New energy projects get 2-year approval window under new assessment regime

By The Canadian Press

Major new energy projects will have to be assessed and either approved or denied within two years under a massive new national assessment bill being introduced in the House of Commons.

Environment Minister Catherine McKenna, who tabled the 341-page Impact Assessment Act, says it will provide clarity and certainty about how the process works, what companies need to do, and why and how decisions are made.

Over $500 billion in major resource projects are planned across Canada in the next decade, McKenna told a news conference as she announced the new bill.

“These projects would mean tens of thousnds of well-paying jobs cross the country, and they would provide an economic boost for communities and our economy as a whole,” McKenna said.

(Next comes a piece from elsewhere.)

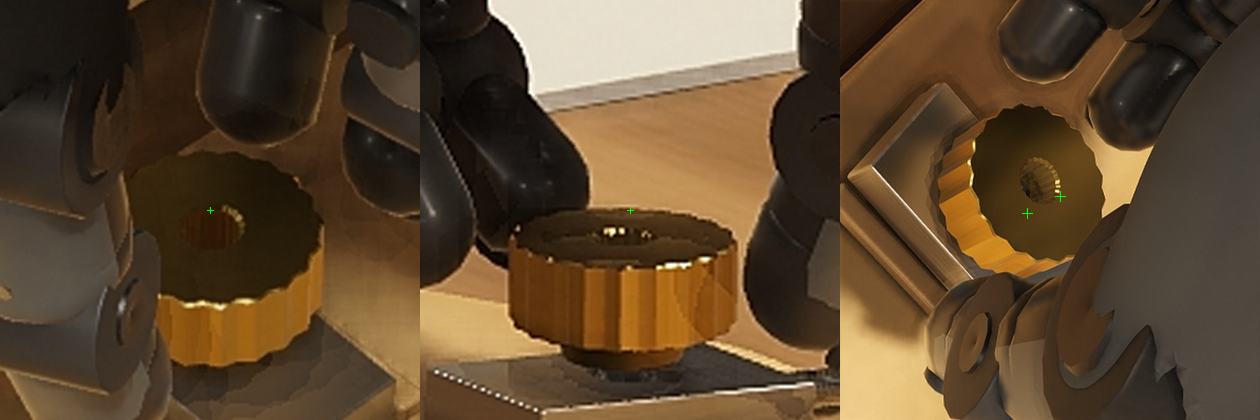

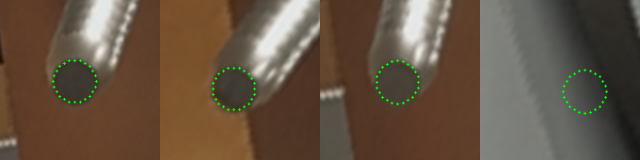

“But we cannot get there without better rules to guide our decisions about resource development.”

McKenna accused her Liberal government’s Conservative predecessors of having “gutted” the environmental assessment process to the point of damaging public trust in the process almost to the point of no repair.

“Approvals were based on politics, rather than robust science,” McKenna said. “There were concerns that changes were putting our fish, our waterways and our communities at risk, and were not taking into account the climate impacts of projects.”

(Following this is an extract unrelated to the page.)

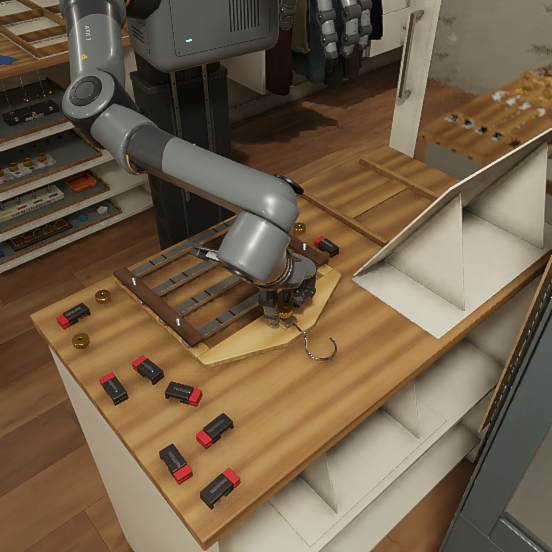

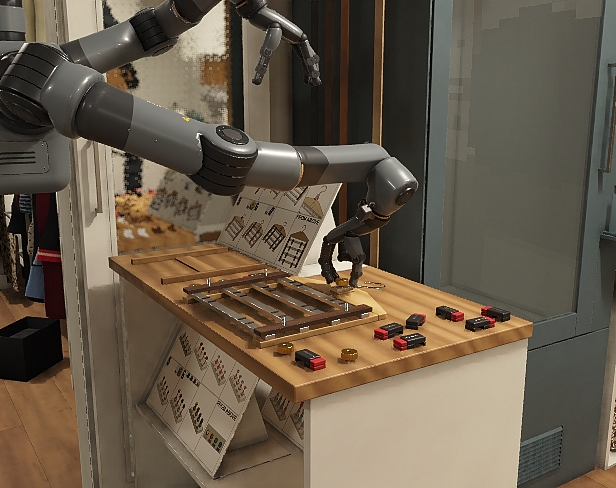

The ensuing pack of public trust resulted in “polarization and paralysis” that persists to this day, she noted.

Once the new law is passed, major projects will continue to be evaluated by a federally appointed review panel, but that would happen in concert with bodies such as the Canadian Energy Regulator — the new name of the current National Energy Board.

Smaller projects that have fewer assessment requirements will need to be decided on within 300 days, instead of the current 450.

All projects will be assessed not just for environmental impacts, but also for impacts on health, the economy, social issues, gender and Indigenous rights.

They will be assessed on the basis of “robust science, evidence and traditional Indigenous knowledge,” McKenna said.

“Indigenous Peoples would be consulted in a … meaningful manner.”

While the last word will still largely reside with the federal cabinet, decisions will be made on whether a project is in the public interest by weighing the positives and negatives of a project against each other.